There are currently 18 South Korean-based companies participating in the Supplier Clean Energy Programme,
including LG Innotek, which uses onsite solar to assist it meet its goals, and SK Hynix, which uses only renewable energy for its Apple manufacturing operations there.
Green Bonds worth $4.7 billion Promote Environmental Progress Quickly
Apple has already distributed more than $3.2 billion of its $4.7 billion commitment to green bonds, including the combined $2.5 billion of its first two bonds,
in order to support the advancement of clean energy technologies and environmental advancements globally.

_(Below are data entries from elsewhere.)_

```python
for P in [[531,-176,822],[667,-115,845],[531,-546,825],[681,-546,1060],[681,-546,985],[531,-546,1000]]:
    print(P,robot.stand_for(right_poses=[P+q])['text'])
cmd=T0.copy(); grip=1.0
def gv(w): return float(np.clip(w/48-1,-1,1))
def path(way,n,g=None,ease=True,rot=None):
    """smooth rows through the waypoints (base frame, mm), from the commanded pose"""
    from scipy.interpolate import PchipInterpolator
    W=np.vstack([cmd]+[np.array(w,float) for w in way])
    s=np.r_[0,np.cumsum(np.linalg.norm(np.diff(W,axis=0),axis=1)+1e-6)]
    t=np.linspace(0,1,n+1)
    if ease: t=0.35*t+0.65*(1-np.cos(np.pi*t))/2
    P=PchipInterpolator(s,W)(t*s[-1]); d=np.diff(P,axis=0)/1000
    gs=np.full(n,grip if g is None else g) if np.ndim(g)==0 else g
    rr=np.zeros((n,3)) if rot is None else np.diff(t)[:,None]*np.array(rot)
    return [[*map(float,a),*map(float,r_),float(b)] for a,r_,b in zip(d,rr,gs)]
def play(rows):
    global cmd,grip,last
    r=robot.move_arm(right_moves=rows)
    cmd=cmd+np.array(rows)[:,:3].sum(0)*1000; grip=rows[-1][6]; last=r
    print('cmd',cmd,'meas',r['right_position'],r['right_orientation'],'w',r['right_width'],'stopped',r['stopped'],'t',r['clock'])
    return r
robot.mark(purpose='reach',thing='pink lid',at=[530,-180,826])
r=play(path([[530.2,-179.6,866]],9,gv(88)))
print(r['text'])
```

A total of 59 initiatives have received $700 million from the corporation so far, including the creation and distribution of training materials for suppliers on renewable energy as well as joint advocacy campaigns in South Korea, Japan, and Vietnam.
Over the course of their lifetimes, the projects funded by the 2019 Green Bond are anticipated to reduce more than 13.5 million metric tonnes of carbon dioxide.
Apple’s Green Bond investments from the previous year supported a variety of environmental innovation within the company, including low-carbon design, energy efficiency,
and the expansion of renewable energy in grids all over the world, in addition to increasing capacity for renewable energy throughout the supply chain.
For instance, the 2019 Green Bond assisted in funding the IP Radian Solar project in Brown County, Texas, which recently started operating and is currently capable of producing 320 megawatts of electricity.
To assist reduce the carbon footprint of the energy Apple consumers use to charge their devices, Apple invested in the project.
The company’s utility-scale battery, which went into operation in 2022 and is housed in the California Flats Solar Project in Monterey County, California, was also supported by the bond.
When the grid’s carbon intensity is at its peak, the big battery can store up to 240 megawatt-hours of renewable electricity for later use.
This aids in addressing the patchy availability of renewable energy around the state.
Visit investor.apple.com/Apple_GreenBond_Report for additional details on Apple’s Green Bond initiatives.
The cumulative distribution of Apple’s 2019 Green Bond funds to environmental projects that incurred costs between September 29, 2019, and September 24, 2022 —
Apple’s 2022, 2021, and 2020 fiscal years — is covered in this year’s annual impact report.
Ernst & Young LLP supplied an attestation report on the spend, while Sustainalytics offered a second perspective on the chosen initiatives.